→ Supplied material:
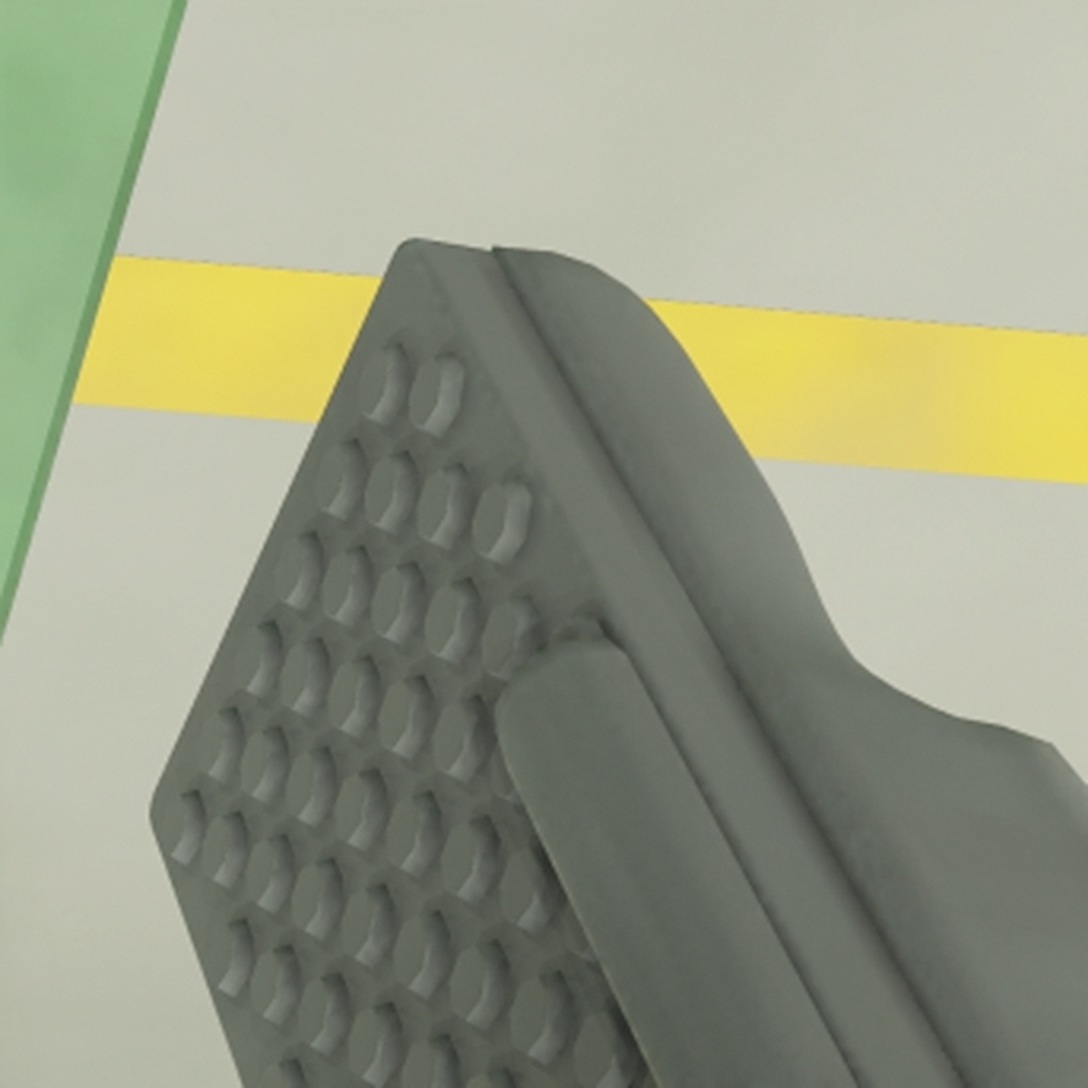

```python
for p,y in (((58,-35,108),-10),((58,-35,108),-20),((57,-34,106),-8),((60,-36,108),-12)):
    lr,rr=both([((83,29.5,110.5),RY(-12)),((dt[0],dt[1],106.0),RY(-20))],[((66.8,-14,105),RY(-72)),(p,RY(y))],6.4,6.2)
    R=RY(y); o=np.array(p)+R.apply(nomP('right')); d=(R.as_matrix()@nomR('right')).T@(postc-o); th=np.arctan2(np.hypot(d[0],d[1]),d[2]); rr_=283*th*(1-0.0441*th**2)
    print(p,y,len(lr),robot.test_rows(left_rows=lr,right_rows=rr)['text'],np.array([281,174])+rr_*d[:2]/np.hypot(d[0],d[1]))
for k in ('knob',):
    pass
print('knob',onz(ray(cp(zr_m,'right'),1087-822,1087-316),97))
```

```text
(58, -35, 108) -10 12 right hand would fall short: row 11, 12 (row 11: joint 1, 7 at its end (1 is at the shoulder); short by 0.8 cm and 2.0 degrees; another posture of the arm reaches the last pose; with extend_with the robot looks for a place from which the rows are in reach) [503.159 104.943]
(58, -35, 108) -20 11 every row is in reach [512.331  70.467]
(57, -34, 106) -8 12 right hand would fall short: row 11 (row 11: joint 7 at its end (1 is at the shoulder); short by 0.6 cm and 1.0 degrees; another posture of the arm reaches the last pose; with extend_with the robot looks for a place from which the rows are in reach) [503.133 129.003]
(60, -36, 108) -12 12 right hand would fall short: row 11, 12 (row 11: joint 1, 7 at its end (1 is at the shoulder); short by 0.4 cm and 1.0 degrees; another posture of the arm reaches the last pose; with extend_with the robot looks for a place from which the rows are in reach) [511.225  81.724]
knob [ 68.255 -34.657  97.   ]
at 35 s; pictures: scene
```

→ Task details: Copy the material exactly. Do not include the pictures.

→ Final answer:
```python
for p,y in (((58,-35,108),-10),((58,-35,108),-20),((57,-34,106),-8),((60,-36,108),-12)):
    lr,rr=both([((83,29.5,110.5),RY(-12)),((dt[0],dt[1],106.0),RY(-20))],[((66.8,-14,105),RY(-72)),(p,RY(y))],6.4,6.2)
    R=RY(y); o=np.array(p)+R.apply(nomP('right')); d=(R.as_matrix()@nomR('right')).T@(postc-o); th=np.arctan2(np.hypot(d[0],d[1]),d[2]); rr_=283*th*(1-0.0441*th**2)
    print(p,y,len(lr),robot.test_rows(left_rows=lr,right_rows=rr)['text'],np.array([281,174])+rr_*d[:2]/np.hypot(d[0],d[1]))
for k in ('knob',):
    pass
print('knob',onz(ray(cp(zr_m,'right'),1087-822,1087-316),97))
```

```text
(58, -35, 108) -10 12 right hand would fall short: row 11, 12 (row 11: joint 1, 7 at its end (1 is at the shoulder); short by 0.8 cm and 2.0 degrees; another posture of the arm reaches the last pose; with extend_with the robot looks for a place from which the rows are in reach) [503.159 104.943]
(58, -35, 108) -20 11 every row is in reach [512.331  70.467]
(57, -34, 106) -8 12 right hand would fall short: row 11 (row 11: joint 7 at its end (1 is at the shoulder); short by 0.6 cm and 1.0 degrees; another posture of the arm reaches the last pose; with extend_with the robot looks for a place from which the rows are in reach) [503.133 129.003]
(60, -36, 108) -12 12 right hand would fall short: row 11, 12 (row 11: joint 1, 7 at its end (1 is at the shoulder); short by 0.4 cm and 1.0 degrees; another posture of the arm reaches the last pose; with extend_with the robot looks for a place from which the rows are in reach) [511.225  81.724]
knob [ 68.255 -34.657  97.   ]
at 35 s; pictures: scene
```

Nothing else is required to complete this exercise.